A renewable energy project in Australia’s largest grape growing region is giving struggling vignerons a sunny alternative.

An electrical services company in South Australia’s Riverland is looking to build dozens of community-owned solar farms and sell the energy on Australia’s volatile spot market.

The Riverland is about 250km east of the South Australian capital Adelaide and stretches for 120km along the banks of Australia’s biggest river, the Murray.

Renmark–based Yates Electrical Services began its Red Mud project this year and has been running a 180kw test site for about three months.

The project ultimately aims to work with landowners to set up 100kw-200kw solar farms and sell the energy to the national electricity grid through the spot market.

Managing Director Mark Yates said under the Red Mud project, landowners could lease their land to be used for a solar farm, lease the land and buy into a portion of the farm or choose to own the entire solar farm outright.

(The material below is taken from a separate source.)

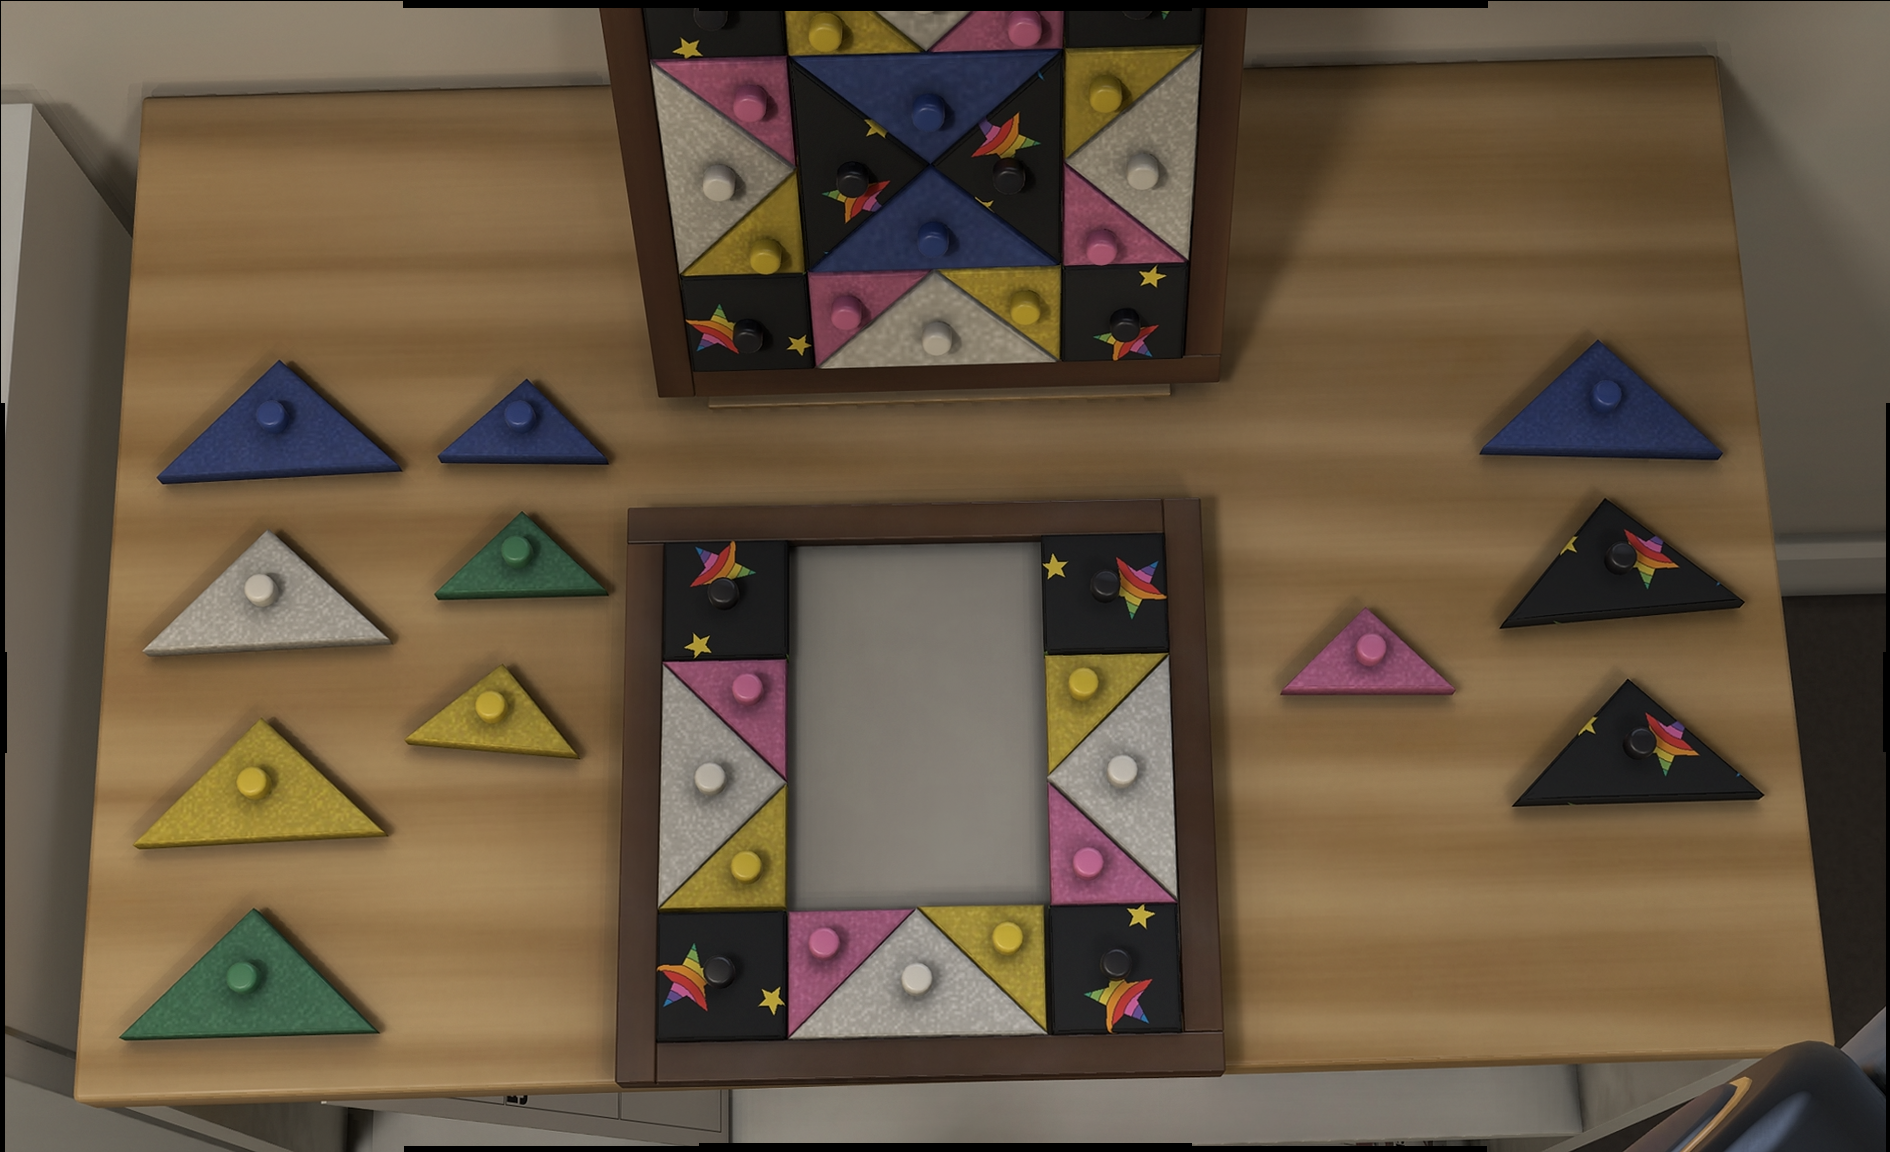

He said the test site had shown that a 10 per cent return on investment per year was achievable.

“Red Mud is something that we dreamt up to be a lot more scalable to people locally as opposed to big superannuation funds or merchant banks investing in massive projects,” Yates said.

“Effectively with Red Mud everything the site generates in the form of energy and the Large Generation Certificates are retained locally in the community.”

Yates said a typical 200kw farm would cover an acre (4000sq m), include 800 solar panels on ground-mounted racks, cost between $300,000 and $400,000 to set up and return about $40,000 a year.